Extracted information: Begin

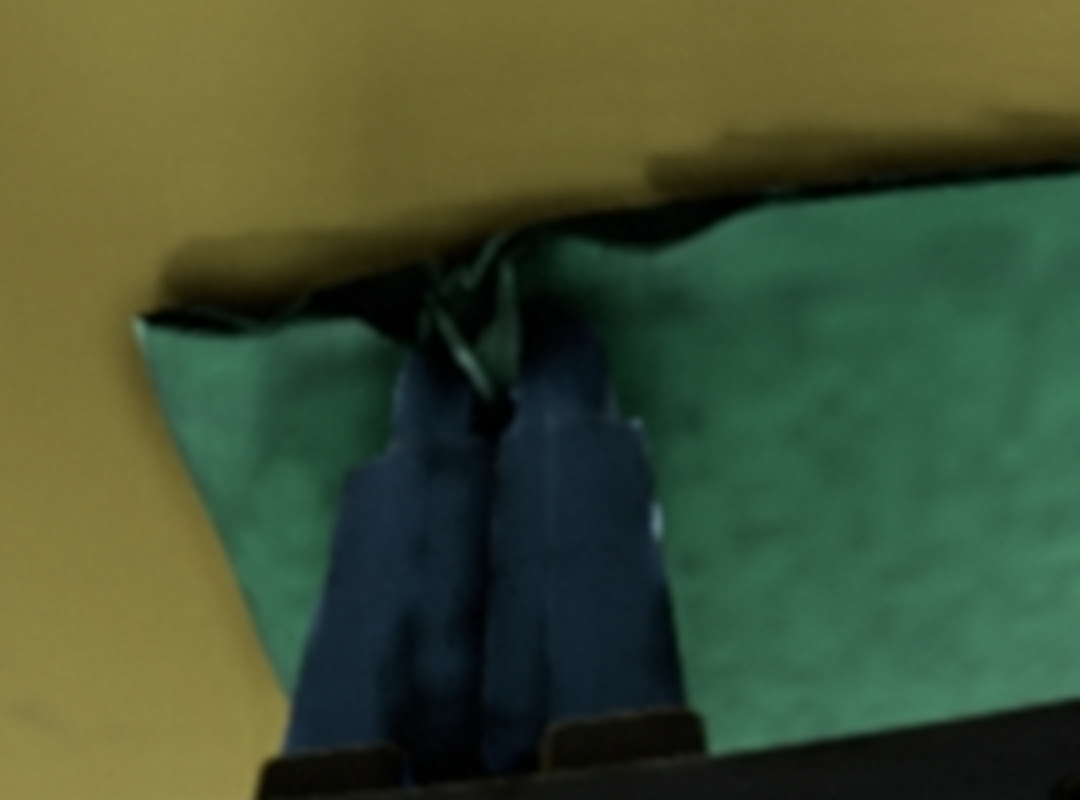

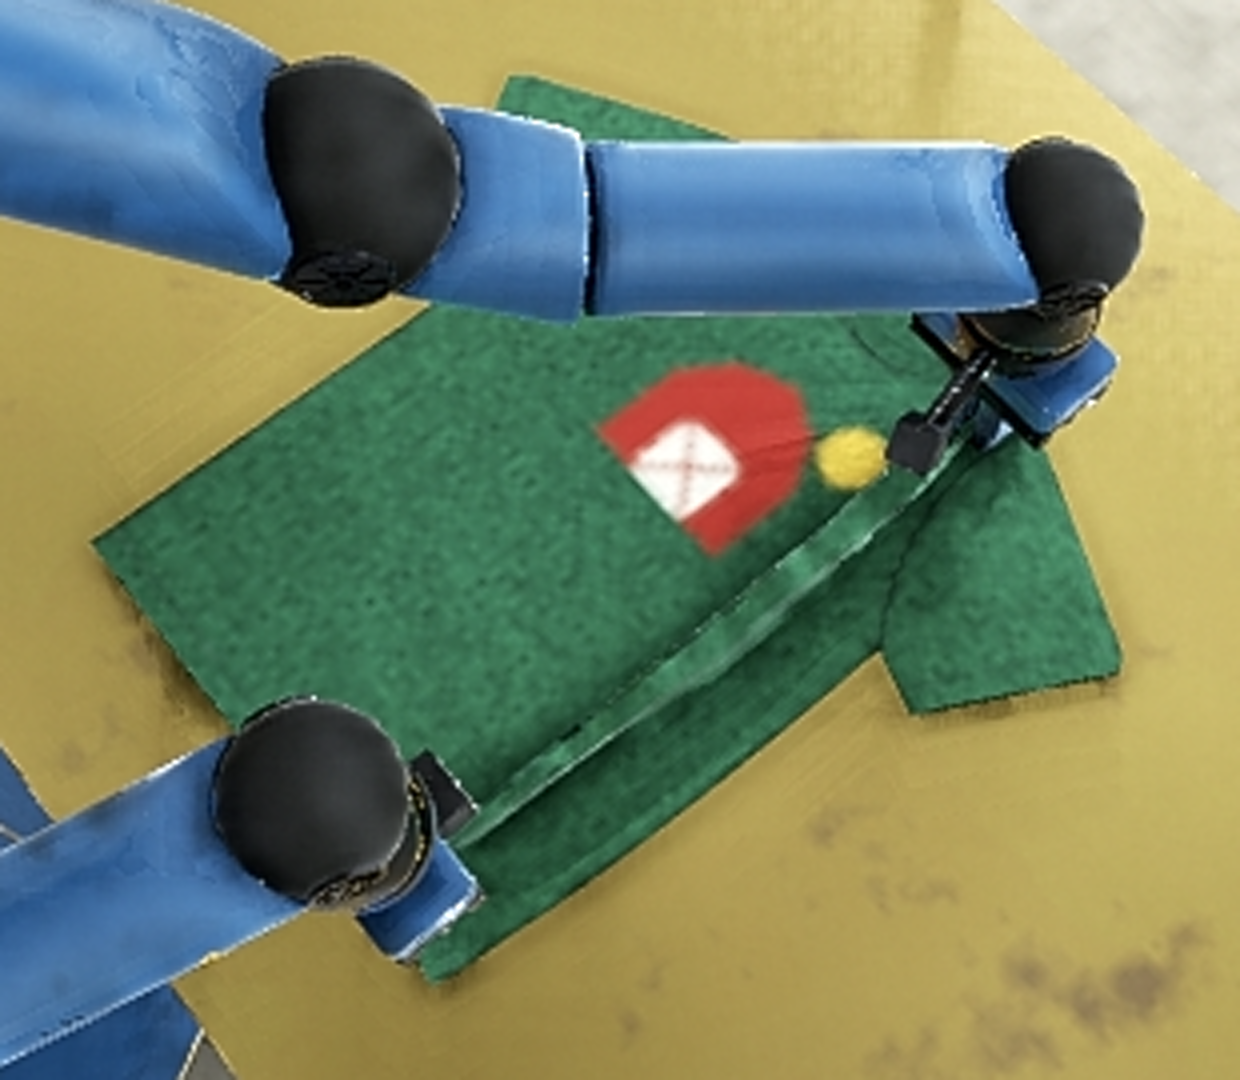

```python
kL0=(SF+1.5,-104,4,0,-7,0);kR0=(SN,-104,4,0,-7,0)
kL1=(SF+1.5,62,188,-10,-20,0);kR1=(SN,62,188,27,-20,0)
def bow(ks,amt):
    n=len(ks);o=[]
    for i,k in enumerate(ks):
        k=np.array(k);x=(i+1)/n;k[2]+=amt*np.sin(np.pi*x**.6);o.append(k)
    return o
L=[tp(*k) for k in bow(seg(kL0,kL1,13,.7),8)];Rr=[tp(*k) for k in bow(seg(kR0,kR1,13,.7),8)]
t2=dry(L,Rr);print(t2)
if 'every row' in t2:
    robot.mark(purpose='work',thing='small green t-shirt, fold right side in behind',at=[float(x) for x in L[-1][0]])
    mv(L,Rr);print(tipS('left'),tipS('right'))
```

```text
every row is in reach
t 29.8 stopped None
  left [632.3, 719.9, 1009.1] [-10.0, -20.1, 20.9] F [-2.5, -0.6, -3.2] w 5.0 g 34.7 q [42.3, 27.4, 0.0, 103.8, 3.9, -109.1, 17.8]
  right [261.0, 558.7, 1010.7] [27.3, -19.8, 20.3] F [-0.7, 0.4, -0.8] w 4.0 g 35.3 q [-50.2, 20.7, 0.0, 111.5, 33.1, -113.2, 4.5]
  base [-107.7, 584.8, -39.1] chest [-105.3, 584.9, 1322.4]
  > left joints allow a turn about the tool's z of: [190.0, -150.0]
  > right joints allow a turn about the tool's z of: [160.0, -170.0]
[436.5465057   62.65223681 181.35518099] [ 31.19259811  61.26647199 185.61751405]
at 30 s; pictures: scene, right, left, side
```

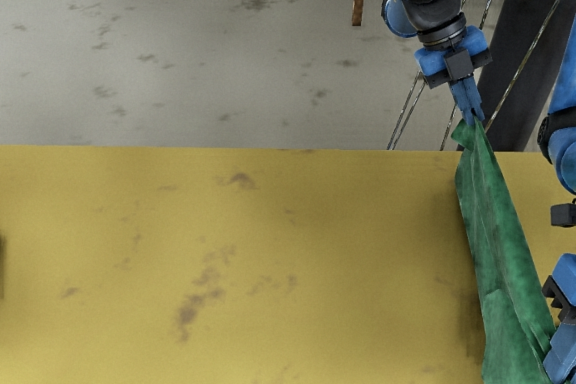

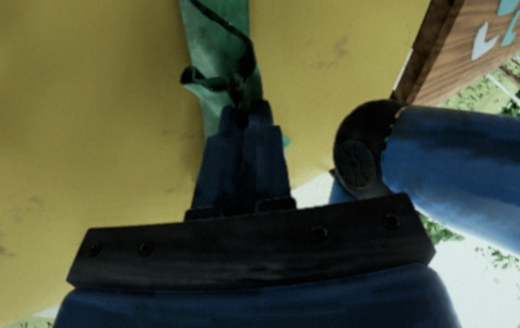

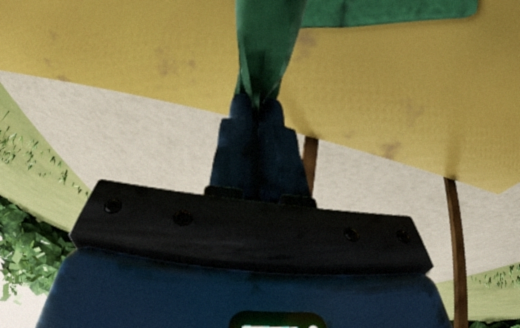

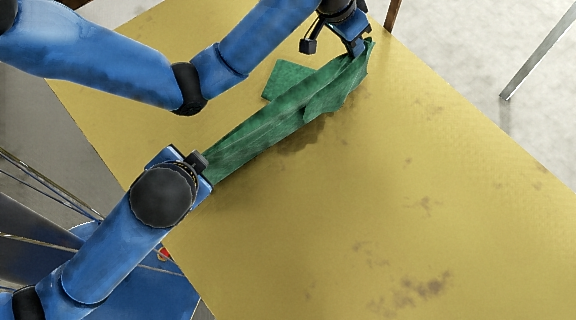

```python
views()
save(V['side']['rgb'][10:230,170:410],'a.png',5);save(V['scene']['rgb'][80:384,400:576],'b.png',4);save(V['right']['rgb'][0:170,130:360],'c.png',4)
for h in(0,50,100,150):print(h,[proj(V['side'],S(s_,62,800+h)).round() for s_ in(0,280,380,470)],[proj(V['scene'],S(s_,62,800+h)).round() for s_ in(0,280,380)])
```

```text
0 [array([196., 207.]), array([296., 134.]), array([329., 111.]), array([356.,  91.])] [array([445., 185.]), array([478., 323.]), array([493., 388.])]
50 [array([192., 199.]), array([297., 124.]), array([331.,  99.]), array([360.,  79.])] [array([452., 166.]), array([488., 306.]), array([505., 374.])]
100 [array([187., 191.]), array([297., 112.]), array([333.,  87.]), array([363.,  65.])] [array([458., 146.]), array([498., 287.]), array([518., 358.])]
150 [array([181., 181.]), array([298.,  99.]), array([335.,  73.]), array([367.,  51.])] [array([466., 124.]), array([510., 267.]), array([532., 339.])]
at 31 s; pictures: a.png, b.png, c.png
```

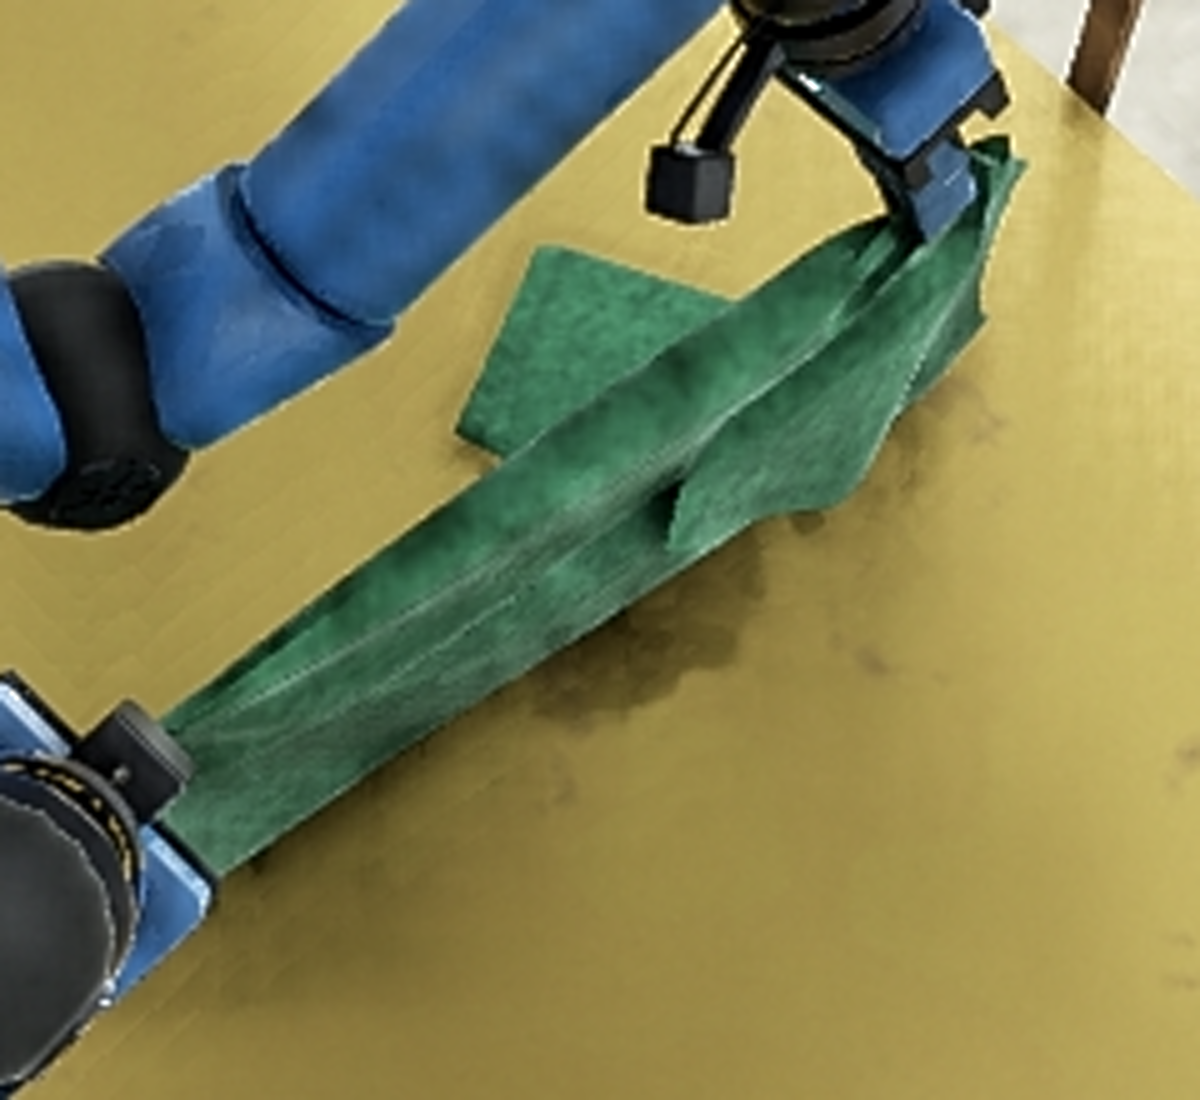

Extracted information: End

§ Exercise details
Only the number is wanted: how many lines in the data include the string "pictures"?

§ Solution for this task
2